Week Four Discussion: Career and Well Being
So, when I look back over the past thirty years of my career, there’s been moments where work has contributed to the most euphoric and life-giving parts of my life. It’s enabled me to travel the world, meet some incredible people, find lifelong friends, and be involved in some of the most rewarding and fulfilling projects I could ever imagine. There’s also been moments where work has felt like it almost killed me. Stressful encounters, bad bosses, or just years of a punishing commuting schedule in and out of New York every day. I would never wish the hell having to deal with Penn station and the New Jersey transit twice a day on anyone.
So ultimately I have mixed thoughts about wellbeing at work. But wellbeing through what I should probably call ‘work outside of work’ has often been the most fulfilling. Personal creative projects. The work which comes with parenthood. Or an academic journey back to Penn. These have consistently been the work which has been necessary for me to do on my own, and which has nourished and sustained me through whatever the paid work throws at me. It shows up as sitting in the quiet reading a book about Ancient Rome as much as it does quietly building a generative artificial intelligence side hustle. Paid work’s benefits have allowed me to create highly impactful things. Even today, my work reaches hundreds of millions of people each month. But it’s only nourishing in the sense that it fuels what I really want to do. To spend time in antiquity. To travel the world and learn its ancient languages. Or to lose myself in the museum for the day. All paid work does is facilitate ever growing windows into what I think retirement is going to be. I’m about 15 years away from retiring, and I’m thinking about this a lot. Basically, I’m about 2/3 through my working life, but I’m almost there.

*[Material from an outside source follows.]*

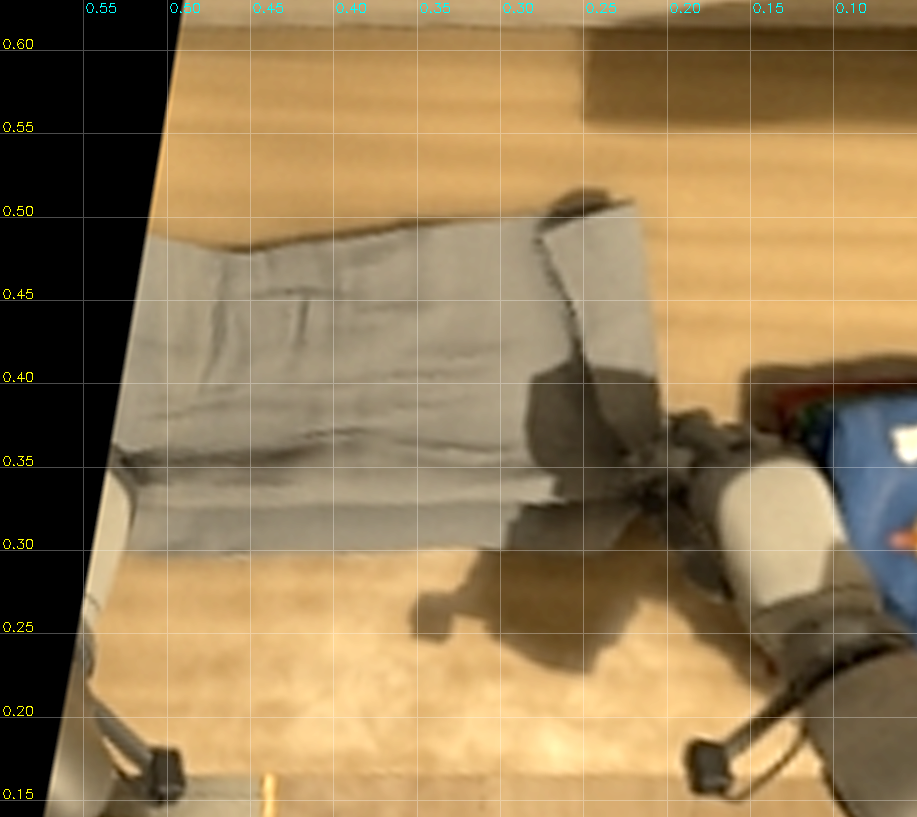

My current work supports my wellbeing through being incredibly supportive and generous with both time and money. They have funded my time at Penn, but also accommodated days off to write papers. We both understand that by doing this, I am even more motivated to work as hard as possible for them, and ultimately, such accommodation makes me happy and invested. I’m not a huge fan of the current climate of returning to the office every day, although I get the perspective of thinking we do our best work when we’re together, even if I don’t expressly agree with it. Yet through it all, when I think of the best jobs I’ve had, it’s always been about the people. Those folks who get you through the day. Ask how you’re doing. Or are just simply fun to have lunch with. It’s the folks you always feel better are in the room with you. The people who make the stress worth bearing. And often, the people who you are sad to see move on. My current boss is a very large contributor to my sense of wellbeing, even if he doesn’t really know it. When I applied to Penn the first thing he said was ‘you know we’ll pay for this, right?’ And it’s that sense of having someone advocate for you in rooms you’re not in that I feel very positively from him. I know how fortunate I am.
In terms of enhancing my wellbeing, I’m currently striking a comfortable balance between life inside and outside of work, and don’t particularly have any further career aspirations in terms of promotion or advancement. My career has been incredibly fulfilling and I’m lucky enough to be able to look back on it with pride. But that said, it’s far, far from over. Would I love to be able to jump to full-time study and indulge my passion for antiquity in a more scholarly way? Absolutely. Would I love to live the art life and spend my days drinking coffee and creating? You bet. So while these days aren’t here yet, I’m actively doing everything I can to line them up, so that when they do arrive, they will be the best days of my life.